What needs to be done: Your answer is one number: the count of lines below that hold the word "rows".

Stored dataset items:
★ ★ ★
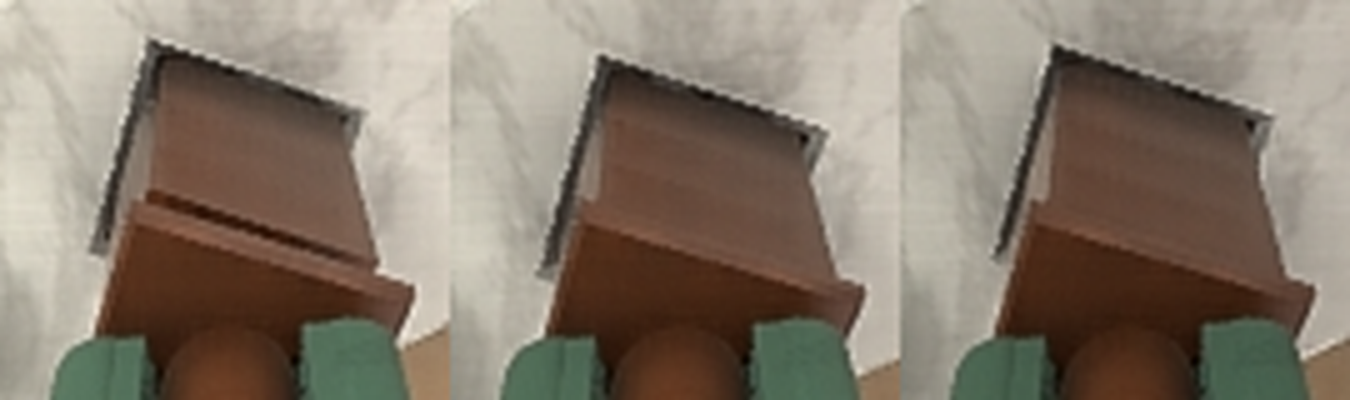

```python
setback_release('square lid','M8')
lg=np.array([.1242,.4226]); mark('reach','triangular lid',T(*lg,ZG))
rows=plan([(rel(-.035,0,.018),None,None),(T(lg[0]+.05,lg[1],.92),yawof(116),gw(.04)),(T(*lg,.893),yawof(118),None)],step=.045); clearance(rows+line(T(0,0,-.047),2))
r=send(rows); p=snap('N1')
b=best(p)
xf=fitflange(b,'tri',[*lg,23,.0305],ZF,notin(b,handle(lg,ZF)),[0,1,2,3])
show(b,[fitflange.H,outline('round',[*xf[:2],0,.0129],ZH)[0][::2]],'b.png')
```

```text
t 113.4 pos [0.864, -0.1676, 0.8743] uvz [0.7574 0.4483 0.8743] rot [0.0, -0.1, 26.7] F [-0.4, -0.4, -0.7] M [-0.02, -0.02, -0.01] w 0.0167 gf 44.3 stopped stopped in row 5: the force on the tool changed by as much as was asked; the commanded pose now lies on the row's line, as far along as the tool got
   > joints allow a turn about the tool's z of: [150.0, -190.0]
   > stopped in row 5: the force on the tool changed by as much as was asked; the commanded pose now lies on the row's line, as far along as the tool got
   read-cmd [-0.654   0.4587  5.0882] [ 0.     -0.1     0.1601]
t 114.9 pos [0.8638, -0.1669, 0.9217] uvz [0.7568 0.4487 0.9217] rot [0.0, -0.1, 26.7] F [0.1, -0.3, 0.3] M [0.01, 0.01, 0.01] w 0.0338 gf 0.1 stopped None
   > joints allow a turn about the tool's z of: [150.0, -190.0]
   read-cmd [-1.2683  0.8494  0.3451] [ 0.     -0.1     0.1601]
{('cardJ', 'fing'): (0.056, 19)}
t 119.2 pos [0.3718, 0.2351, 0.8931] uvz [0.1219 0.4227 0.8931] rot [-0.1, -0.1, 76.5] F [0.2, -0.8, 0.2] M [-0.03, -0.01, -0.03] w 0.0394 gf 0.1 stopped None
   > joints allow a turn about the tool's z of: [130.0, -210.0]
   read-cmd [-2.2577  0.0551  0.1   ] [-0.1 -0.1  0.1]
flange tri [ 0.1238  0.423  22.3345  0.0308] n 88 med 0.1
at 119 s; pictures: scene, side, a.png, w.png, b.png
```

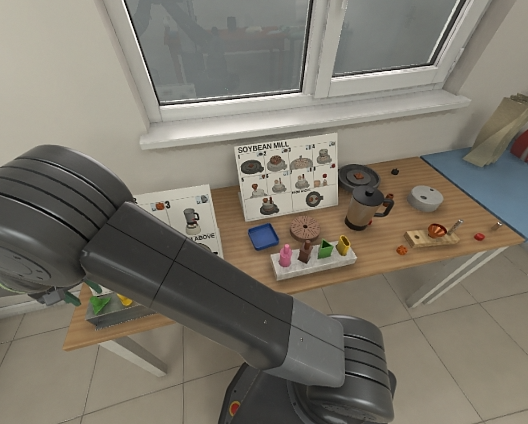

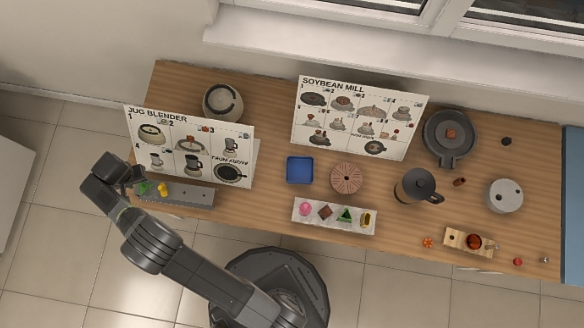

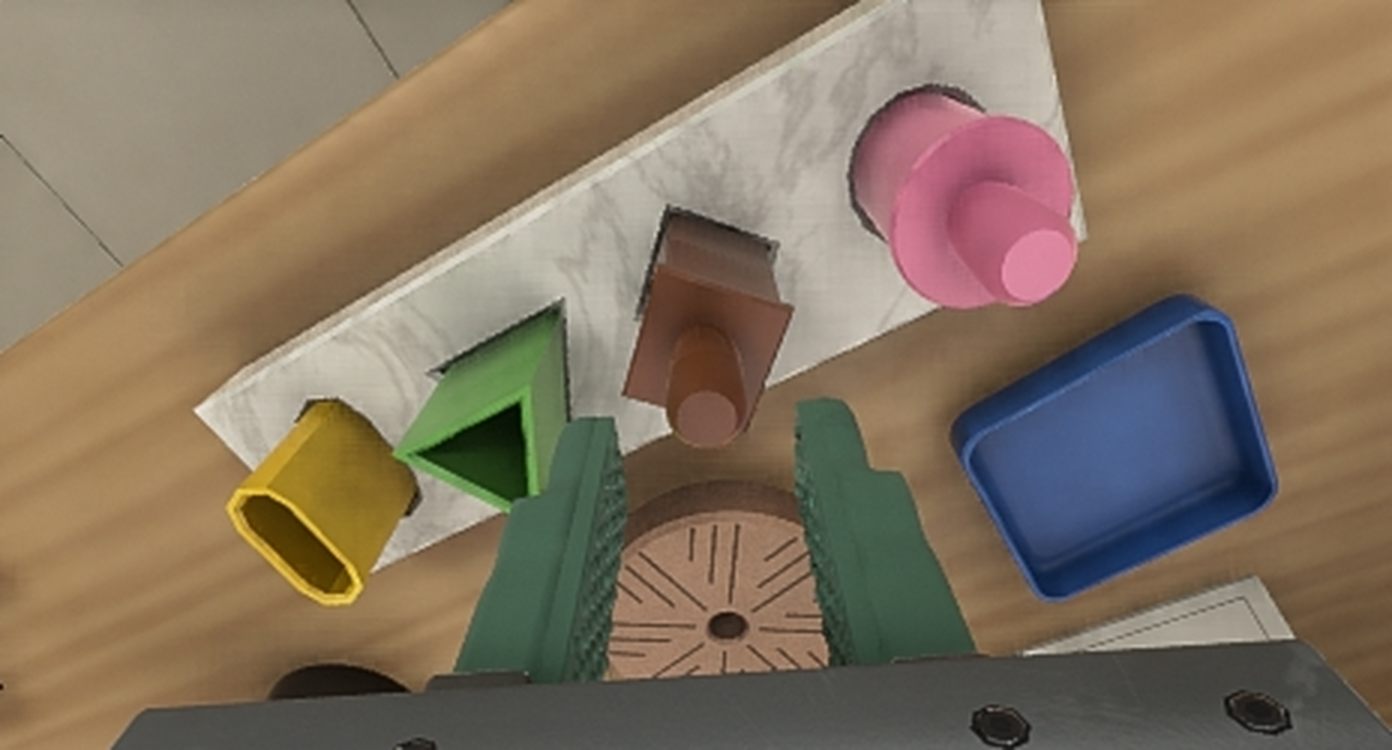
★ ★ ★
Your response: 2